“Words on Bathroom Walls”

4 STARS

Teenage romances are a dime a dozen, but “Words on Bathroom Walls” takes the genre and gives it a smart, insightful spin. Nothing about this story is of the cookie-cutter variety, and it’s one of the more interesting films I’ve seen this year.

Adam (Charlie Plummer) is a typical high schooler who has big dreams of becoming a chef. He started cooking when his dad walked out on his mom (Molly Parker), and now spending time in the kitchen has become a passion. With plans to go to culinary school after graduation, the future looks bright — until Adam has a frightening meltdown in the science lab, causing him to be expelled halfway through his senior year.
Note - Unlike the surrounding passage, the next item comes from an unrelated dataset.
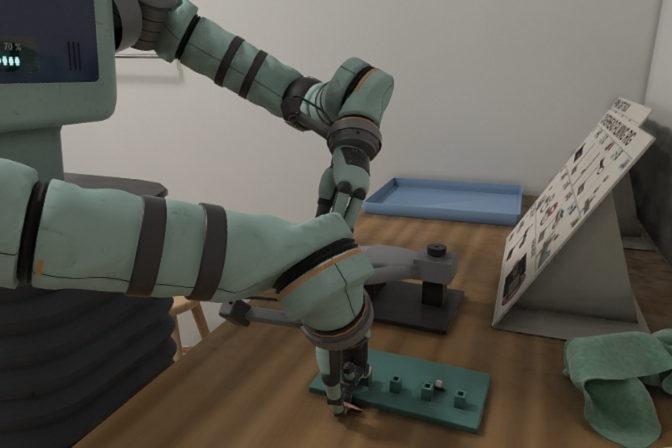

Trying to understand what happened, a doctor diagnoses him with schizophrenia, which causes unrelenting bullying by his peers. Forced to find a new school, Adam enrolls in a private Catholic academy where he can start over with a clean slate — as long as he takes his medication and keeps his mental illness a secret. It’s here that he meets the outspoken and highly intelligent Maya (Taylor Russell), a hardworking and kind soul who comforts and inspires Adam. The two quickly fall in love.

The narrative is well told both visually (by director Thor Freudenthal) and through the screenplay, which was adapted by Nick Naveda from Julia Walton‘s novel. Adam’s schizophrenic episodes are creatively filmed in a way that makes you understand what it must be like to be inside the head of a young person living with a serious mental illness. He’s visited by imaginary friends and demons who encourage him to behave in a certain way. It’s an effective and eye-opening look at a teenager who is afraid he will be defined by his illness, but is determined not to be.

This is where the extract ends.